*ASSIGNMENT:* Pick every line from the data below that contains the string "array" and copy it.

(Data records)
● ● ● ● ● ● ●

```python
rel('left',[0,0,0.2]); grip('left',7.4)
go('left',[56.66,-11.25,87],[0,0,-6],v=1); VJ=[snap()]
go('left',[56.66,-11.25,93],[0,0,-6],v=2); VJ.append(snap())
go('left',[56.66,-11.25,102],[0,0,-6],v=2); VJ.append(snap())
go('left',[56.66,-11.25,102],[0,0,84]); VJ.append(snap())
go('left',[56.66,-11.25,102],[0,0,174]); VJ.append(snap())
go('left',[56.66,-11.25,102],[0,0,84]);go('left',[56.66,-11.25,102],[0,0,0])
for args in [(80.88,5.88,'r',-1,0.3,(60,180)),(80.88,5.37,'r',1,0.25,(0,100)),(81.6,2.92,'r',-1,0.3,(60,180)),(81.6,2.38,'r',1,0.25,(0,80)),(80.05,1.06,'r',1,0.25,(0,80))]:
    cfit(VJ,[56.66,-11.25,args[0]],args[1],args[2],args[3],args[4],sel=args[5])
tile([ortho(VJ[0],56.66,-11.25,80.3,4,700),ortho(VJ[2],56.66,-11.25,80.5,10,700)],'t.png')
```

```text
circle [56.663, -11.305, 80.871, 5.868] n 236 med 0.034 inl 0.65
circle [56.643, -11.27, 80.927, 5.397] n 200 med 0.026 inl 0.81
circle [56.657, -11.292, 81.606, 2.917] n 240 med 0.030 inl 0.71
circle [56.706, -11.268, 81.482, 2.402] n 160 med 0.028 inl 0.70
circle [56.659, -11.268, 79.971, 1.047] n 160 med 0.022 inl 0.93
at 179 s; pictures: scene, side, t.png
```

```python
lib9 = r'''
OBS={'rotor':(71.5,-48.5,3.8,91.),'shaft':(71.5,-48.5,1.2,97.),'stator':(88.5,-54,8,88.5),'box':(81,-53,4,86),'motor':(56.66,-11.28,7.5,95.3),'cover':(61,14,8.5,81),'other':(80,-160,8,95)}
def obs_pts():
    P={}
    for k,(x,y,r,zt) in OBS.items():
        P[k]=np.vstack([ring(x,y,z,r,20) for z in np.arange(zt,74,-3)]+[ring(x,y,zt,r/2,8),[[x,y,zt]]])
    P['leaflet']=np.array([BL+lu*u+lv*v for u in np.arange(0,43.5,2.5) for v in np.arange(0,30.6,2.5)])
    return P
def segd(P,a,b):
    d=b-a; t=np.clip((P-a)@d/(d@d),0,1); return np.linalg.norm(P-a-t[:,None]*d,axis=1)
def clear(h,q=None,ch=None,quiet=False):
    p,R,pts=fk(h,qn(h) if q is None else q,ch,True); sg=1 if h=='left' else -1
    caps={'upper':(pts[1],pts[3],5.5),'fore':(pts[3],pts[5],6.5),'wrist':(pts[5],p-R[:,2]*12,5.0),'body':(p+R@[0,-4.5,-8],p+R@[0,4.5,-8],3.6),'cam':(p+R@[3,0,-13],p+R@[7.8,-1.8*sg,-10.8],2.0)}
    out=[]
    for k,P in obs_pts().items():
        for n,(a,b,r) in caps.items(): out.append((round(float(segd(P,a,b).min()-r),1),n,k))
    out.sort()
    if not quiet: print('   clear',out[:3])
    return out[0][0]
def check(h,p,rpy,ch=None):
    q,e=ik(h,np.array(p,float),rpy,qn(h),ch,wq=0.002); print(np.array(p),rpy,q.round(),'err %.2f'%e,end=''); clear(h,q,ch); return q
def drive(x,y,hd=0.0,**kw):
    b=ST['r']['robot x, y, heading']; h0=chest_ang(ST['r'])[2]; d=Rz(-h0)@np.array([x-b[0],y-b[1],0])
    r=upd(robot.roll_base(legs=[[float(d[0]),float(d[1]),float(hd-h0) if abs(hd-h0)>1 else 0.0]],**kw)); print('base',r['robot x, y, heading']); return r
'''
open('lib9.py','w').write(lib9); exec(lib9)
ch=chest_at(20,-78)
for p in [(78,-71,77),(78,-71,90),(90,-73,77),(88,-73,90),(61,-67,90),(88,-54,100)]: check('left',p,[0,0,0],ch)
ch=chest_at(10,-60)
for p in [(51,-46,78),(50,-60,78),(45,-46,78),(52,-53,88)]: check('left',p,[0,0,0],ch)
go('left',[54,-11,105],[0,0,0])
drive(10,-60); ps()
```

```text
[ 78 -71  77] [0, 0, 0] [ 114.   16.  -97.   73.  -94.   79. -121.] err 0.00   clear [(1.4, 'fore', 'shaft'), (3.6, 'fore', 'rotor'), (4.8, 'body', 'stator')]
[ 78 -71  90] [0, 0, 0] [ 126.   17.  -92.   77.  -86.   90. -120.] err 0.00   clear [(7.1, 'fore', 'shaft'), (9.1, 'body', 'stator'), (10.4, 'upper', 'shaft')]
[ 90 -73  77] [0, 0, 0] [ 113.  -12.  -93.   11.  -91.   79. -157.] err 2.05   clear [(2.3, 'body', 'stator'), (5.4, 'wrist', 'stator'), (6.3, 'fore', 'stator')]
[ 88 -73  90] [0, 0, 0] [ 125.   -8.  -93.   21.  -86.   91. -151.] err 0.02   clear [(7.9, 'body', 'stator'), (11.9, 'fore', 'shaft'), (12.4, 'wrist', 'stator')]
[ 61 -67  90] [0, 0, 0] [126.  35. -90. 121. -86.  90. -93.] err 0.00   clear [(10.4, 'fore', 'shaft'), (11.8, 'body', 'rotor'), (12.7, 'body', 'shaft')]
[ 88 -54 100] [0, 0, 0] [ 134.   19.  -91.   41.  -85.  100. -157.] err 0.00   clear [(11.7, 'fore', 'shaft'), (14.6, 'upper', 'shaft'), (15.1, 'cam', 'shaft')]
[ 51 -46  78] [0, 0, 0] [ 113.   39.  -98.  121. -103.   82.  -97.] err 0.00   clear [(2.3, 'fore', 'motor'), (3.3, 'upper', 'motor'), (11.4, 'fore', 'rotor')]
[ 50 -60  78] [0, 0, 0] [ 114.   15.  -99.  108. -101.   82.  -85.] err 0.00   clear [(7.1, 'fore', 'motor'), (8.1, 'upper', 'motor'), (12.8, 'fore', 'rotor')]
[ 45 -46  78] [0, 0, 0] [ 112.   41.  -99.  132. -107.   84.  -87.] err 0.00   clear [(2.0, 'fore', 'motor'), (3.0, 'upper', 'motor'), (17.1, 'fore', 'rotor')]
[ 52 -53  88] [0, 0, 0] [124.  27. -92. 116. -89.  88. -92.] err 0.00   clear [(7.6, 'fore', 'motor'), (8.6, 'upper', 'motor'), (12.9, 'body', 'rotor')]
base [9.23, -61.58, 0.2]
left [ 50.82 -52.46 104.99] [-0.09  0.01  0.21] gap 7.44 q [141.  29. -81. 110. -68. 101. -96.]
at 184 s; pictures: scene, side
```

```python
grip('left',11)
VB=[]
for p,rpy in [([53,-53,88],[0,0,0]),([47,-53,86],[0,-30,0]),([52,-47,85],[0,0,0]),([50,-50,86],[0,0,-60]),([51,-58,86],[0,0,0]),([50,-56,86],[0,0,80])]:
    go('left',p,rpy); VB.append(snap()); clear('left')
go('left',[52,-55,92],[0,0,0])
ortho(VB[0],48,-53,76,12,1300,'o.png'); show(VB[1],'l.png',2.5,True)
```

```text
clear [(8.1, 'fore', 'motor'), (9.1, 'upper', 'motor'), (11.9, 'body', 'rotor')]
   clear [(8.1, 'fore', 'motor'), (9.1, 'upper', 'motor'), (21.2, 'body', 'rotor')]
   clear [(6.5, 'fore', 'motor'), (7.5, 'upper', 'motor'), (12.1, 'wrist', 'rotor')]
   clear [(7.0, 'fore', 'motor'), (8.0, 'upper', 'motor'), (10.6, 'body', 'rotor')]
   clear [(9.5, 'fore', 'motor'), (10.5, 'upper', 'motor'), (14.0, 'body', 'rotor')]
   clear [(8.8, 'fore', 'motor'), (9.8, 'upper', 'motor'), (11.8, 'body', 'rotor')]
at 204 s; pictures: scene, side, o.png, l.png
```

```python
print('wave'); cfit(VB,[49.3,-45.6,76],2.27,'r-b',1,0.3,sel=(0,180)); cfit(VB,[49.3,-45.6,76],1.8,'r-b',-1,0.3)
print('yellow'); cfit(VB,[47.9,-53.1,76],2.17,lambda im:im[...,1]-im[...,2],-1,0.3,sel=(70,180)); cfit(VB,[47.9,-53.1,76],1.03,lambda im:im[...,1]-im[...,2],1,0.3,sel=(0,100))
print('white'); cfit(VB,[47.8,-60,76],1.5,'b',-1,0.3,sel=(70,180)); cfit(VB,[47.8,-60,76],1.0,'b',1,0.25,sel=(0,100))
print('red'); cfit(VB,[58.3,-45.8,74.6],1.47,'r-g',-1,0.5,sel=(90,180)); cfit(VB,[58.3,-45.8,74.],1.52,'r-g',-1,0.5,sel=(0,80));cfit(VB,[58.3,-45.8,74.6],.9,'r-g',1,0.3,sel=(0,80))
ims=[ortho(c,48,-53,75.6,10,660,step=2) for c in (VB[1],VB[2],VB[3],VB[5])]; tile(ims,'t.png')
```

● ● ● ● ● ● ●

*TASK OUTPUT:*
    P['leaflet']=np.array([BL+lu*u+lv*v for u in np.arange(0,43.5,2.5) for v in np.arange(0,30.6,2.5)])
    q,e=ik(h,np.array(p,float),rpy,qn(h),ch,wq=0.002); print(np.array(p),rpy,q.round(),'err %.2f'%e,end=''); clear(h,q,ch); return q
    b=ST['r']['robot x, y, heading']; h0=chest_ang(ST['r'])[2]; d=Rz(-h0)@np.array([x-b[0],y-b[1],0])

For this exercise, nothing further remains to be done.